06/12/2008

Submersa na globalização, América Latina mostra-se cada dia menos blindada à crise

por Eduardo Gudynas
Muitos governos da América Latina insistiram que seus países estavam blindados perante a crise global. Expressando grande otimismo, em lugares como México, Argentina, Chile, Peru e Colômbia, repetia-se que as economias nacionais continuariam crescendo, enquanto a crise se restringiria aos países ricos. Porém, com o passar das semanas, é evidente que o descalabro financeiro afeta a América Latina e as idéias da blindagem estão sendo derrubadas.

Aquele otimismo se baseava em conceber que as economias latino-americanas poderiam descolar-se da crise global graças a fatores como as importantes reservas monetárias em vários países, acreditando que se manteriam as exportações a países como a China, a quem se considerava a salvo da crise financeira.

Assim como o presidente Lula minimizava a gravidade da crise durante setembro e outubro, outros presidentes, como Felipe Calderón do México ou Alan Garcia do Peru, também sustentavam que tais problemas não chegariam a seus países, e que, se isso acontecesse, de toda maneira contavam com ferramentas para enfrentá-los (ver entrevista com Reinaldo Gonçalves no Correio da Cidadania em 02/10). Alguns davam um passo a mais, como Cristina Fernandez de Kirchner, da Argentina, quando, em sua visita às Nações Unidas, assegurou que em seu país não se necessitavam correções; eram os outros que deveriam mudar.

Essa tese do descolamento ou a ilusão da blindagem se desfez em quase todos os casos. Rebaixaram-se as projeções de crescimento econômico da região a menos de 3% em 2009. As bolsas caíram não só em São Paulo, mas também no México, Buenos Aires e Santiago. As moedas nacionais se desvalorizaram frente ao dólar, enquanto em vários países se registra um aumento na fuga de capitais (na Argentina foram mais de 16,3 bilhões de dólares entre janeiro e setembro de 2008). Da mesma maneira que no Brasil algumas fábricas reduziram ou suspenderam sua produção, Argentina e México também o fizeram. A crise também chegou à China, onde a redução de suas expectativas de crescimento, as limitações do crédito e as reformas na produção agropecuária indicam que sua demanda por commodities sul-americanas se reduzirá.

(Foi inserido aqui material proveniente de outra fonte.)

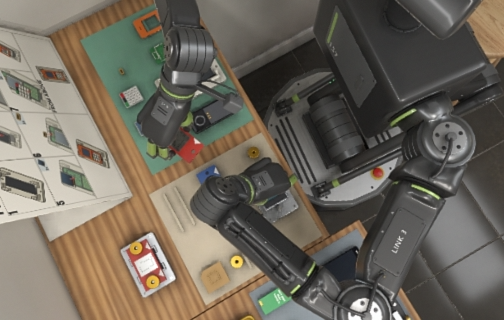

Alguns governos seguem negando tais evidências. Um caso extremo, possivelmente, é representado pelo presidente peruano Alan Garcia, que considera seu país um paraíso econômico e diz que aqueles que criticam seus planos econômicos ou advertem sobre a transnacionalização de sua economia "deveriam ser colocados em uma balsa e lançados ao mar, para que assim desapareçam" (O Comércio, 20 de novembro de 2008).

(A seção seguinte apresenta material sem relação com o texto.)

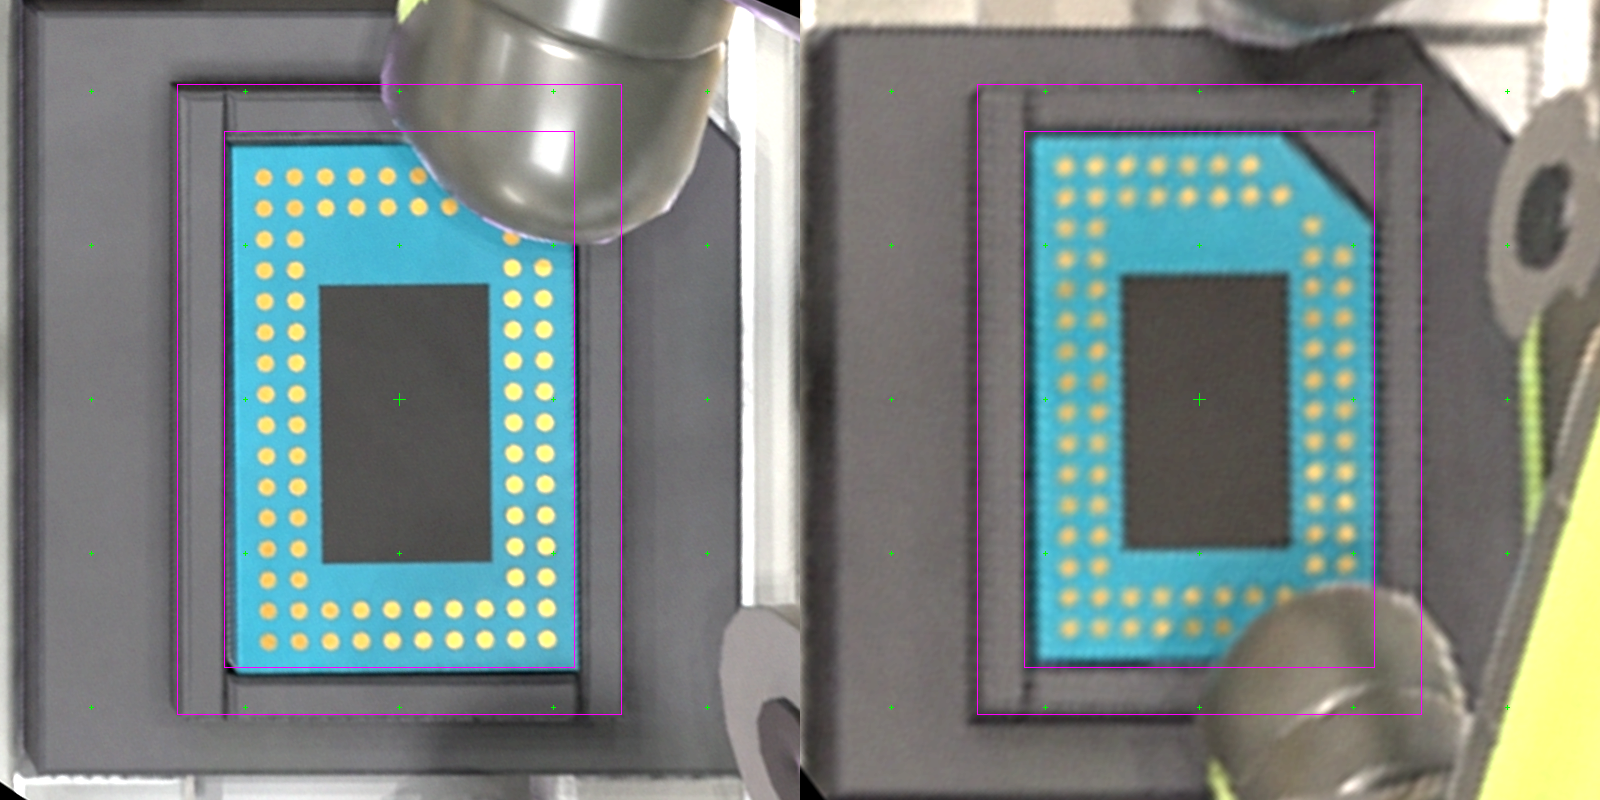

O presidente do México, Calderón, afirma que seu país conta com os recursos para superar qualquer crise. Porém, o Banco do México acaba de reconhecer uma redução na atividade econômica, num contexto marcado pela queda do peso ao seu mínimo histórico, um desabamento do crédito interno (com altas porcentagens de inadimplência), perdas nas exportações e aumento do desemprego. A situação deste país se faz mais complicada por conta da íntima dependência que mantém com a economia dos EUA. A evidência histórica indica que qualquer queda no produto industrial estadunidense imediatamente arrasta todo o PIB mexicano. Espera-se um crescimento de menos de 1% para o país asteca em 2009.

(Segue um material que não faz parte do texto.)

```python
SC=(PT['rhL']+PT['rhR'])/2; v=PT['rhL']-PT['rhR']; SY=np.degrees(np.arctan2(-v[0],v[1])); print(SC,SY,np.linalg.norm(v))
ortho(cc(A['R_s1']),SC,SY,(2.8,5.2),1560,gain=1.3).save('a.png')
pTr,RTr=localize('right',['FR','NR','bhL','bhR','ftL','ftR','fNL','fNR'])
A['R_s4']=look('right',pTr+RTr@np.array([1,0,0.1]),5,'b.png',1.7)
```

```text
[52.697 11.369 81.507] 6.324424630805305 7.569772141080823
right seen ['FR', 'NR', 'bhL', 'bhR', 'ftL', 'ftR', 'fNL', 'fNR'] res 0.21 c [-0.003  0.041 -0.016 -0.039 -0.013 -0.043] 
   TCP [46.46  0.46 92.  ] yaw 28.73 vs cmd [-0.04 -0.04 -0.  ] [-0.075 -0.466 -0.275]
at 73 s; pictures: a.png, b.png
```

A queda das remessas que os migrantes enviam dos EUA e da Europa será outro golpe adicional para o México, mas também para os países centro-americanos e algumas nações andinas (especialmente o Equador).

A crise internacional, ademais, pode se somar aos problemas domésticos de cada país. Por exemplo, na Colômbia, com a queda das chamadas pirâmides, empresas de especulação financeira que desembocaram em golpes em escalas massivas. Na Argentina, as contradições internas geram medidas com muitos pontos de interrogação. Enquanto o valor de seus principais produtos, como a soja, caiu dramaticamente e as exportações de produtos manufaturados se ressentem do momento, as contas públicas estão seriamente ameaçadas. A Argentina tampouco dispõe de acesso a créditos internacionais, como conseqüências do default (suspensão de pagamentos da dívida).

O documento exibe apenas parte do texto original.